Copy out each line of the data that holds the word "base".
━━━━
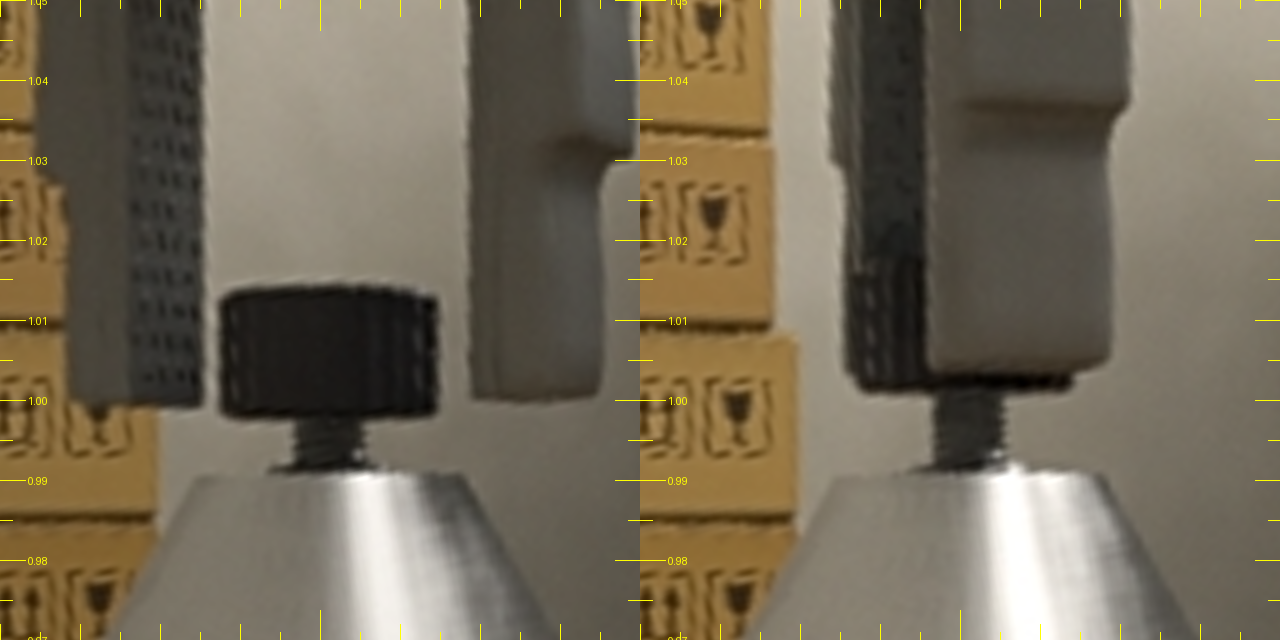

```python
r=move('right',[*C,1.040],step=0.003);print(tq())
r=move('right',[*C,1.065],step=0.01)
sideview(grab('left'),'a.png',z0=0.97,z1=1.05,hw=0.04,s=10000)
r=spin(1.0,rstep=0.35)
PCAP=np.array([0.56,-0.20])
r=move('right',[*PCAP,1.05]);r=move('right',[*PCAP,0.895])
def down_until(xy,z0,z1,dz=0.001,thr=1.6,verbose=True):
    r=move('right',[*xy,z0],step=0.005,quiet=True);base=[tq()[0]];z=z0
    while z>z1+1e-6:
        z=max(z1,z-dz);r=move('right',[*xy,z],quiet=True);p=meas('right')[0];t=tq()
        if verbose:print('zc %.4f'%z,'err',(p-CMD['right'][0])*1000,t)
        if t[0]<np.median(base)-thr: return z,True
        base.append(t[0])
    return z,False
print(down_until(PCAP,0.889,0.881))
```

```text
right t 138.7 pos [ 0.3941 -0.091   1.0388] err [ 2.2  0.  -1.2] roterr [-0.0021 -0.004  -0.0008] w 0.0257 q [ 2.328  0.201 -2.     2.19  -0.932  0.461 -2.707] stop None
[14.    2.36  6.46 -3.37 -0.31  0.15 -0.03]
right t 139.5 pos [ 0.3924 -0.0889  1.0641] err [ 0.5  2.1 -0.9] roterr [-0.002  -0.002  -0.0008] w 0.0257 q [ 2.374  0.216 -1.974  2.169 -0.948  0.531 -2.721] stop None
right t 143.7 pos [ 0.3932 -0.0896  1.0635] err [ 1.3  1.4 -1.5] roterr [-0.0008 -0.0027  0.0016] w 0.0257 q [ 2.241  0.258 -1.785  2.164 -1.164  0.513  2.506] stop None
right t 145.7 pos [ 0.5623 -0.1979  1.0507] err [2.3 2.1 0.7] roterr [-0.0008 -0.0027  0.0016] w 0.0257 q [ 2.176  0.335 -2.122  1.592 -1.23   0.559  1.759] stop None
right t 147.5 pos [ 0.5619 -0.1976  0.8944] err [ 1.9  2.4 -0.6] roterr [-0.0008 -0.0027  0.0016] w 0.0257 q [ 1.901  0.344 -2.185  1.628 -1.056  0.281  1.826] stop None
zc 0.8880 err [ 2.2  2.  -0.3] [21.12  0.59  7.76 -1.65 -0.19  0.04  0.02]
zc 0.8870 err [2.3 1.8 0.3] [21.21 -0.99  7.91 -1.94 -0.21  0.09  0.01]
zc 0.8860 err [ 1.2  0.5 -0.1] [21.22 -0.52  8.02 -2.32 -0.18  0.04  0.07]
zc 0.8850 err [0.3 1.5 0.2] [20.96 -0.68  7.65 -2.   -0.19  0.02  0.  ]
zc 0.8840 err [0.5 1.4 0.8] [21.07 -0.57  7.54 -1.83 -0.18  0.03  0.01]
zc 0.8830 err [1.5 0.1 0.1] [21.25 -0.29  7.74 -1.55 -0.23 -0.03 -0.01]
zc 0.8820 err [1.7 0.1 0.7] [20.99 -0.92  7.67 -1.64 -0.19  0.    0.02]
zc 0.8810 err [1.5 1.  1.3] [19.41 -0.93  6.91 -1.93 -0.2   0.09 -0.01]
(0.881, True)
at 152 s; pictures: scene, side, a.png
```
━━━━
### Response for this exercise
    r=move('right',[*xy,z0],step=0.005,quiet=True);base=[tq()[0]];z=z0
        if t[0]<np.median(base)-thr: return z,True
        base.append(t[0])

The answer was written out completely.